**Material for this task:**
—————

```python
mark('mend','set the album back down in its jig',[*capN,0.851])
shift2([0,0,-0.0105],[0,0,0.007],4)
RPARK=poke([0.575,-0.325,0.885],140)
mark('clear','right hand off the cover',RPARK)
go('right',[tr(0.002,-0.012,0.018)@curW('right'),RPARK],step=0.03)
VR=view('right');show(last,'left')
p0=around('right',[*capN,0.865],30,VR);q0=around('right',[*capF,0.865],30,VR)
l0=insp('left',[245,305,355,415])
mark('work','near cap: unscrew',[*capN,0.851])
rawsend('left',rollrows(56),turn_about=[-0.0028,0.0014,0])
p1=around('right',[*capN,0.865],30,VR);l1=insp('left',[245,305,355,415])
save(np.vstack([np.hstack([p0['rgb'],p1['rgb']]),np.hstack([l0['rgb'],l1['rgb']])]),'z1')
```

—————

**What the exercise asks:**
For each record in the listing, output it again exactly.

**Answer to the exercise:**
```python
mark('mend','set the album back down in its jig',[*capN,0.851])
shift2([0,0,-0.0105],[0,0,0.007],4)
RPARK=poke([0.575,-0.325,0.885],140)
mark('clear','right hand off the cover',RPARK)
go('right',[tr(0.002,-0.012,0.018)@curW('right'),RPARK],step=0.03)
VR=view('right');show(last,'left')
p0=around('right',[*capN,0.865],30,VR);q0=around('right',[*capF,0.865],30,VR)
l0=insp('left',[245,305,355,415])
mark('work','near cap: unscrew',[*capN,0.851])
rawsend('left',rollrows(56),turn_about=[-0.0028,0.0014,0])
p1=around('right',[*capN,0.865],30,VR);l1=insp('left',[245,305,355,415])
save(np.vstack([np.hstack([p0['rgb'],p1['rgb']]),np.hstack([l0['rgb'],l1['rgb']])]),'z1')
```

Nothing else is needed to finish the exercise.